「経済自由度」 

 先日、中国と台湾のWTO加盟が正式に承認された。

 韓国は95年のWTO発足から加盟しているが、「ウォール・ストリート・ジャーナル」が世界156カ国を対象に『経済自由度』を分析した結果が報道されている。

 記事によると、韓国の『経済自由度』は昨年より9ランク落ちた38位で、因みにトップは8年連続で香港が占め、韓国のお隣の北朝鮮は155位の“ブービー”だったそうだ。当地の新聞には載っていないので分からないのだが、分からないが故に“ブービー・メーカー”は一体誰だったのか一層気になってしまう。

 ところで、この調査は米国のシンク・タンク「ヘリテージ財団」が各国の金融市場、外国人投資、政府財政、貿易政策、賃金・物価、知的所有権の保護など10分野・50項目を調査・採点したもので、各項目における点数を合計し総得点が高いほどその国の『経済自由度』が高いことになる。
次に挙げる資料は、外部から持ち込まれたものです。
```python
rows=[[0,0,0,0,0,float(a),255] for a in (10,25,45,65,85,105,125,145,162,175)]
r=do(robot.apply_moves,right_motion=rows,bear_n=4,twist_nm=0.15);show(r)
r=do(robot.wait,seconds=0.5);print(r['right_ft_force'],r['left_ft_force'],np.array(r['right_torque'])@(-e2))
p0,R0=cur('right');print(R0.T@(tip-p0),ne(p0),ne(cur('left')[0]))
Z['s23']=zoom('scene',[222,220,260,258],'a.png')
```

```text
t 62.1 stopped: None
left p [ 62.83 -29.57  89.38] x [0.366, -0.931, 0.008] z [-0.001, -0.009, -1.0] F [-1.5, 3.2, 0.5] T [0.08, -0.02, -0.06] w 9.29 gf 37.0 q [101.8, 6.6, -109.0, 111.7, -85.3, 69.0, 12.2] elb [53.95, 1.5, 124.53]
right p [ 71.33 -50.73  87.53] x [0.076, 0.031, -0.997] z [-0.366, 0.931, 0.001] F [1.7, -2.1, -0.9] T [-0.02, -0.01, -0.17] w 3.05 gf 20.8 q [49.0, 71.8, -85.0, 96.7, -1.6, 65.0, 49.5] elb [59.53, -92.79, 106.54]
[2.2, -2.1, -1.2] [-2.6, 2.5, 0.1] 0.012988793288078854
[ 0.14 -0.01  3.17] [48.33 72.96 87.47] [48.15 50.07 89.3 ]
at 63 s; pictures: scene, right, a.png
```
 今回の調査で韓国のランクが昨年より下落した理由として、「97年の金融危機から昨年までは経済が順調に回復していたが、今年に入ってからは金大中・大統領による経済改革が遅れ内政も混乱している。その上、北朝鮮が韓国の政治・経済における“変数要因”として存在している」点を挙げている。また、「構造改革に対する労働者の強い抵抗や煩雑な投資手続そして企業の透明性不足などの点が、外国人が韓国へ投資する際の“足枷”として作用している」とも指摘している。

 韓国が『経済自由度』を一層高めるのは、並大抵の事でなさそうだ。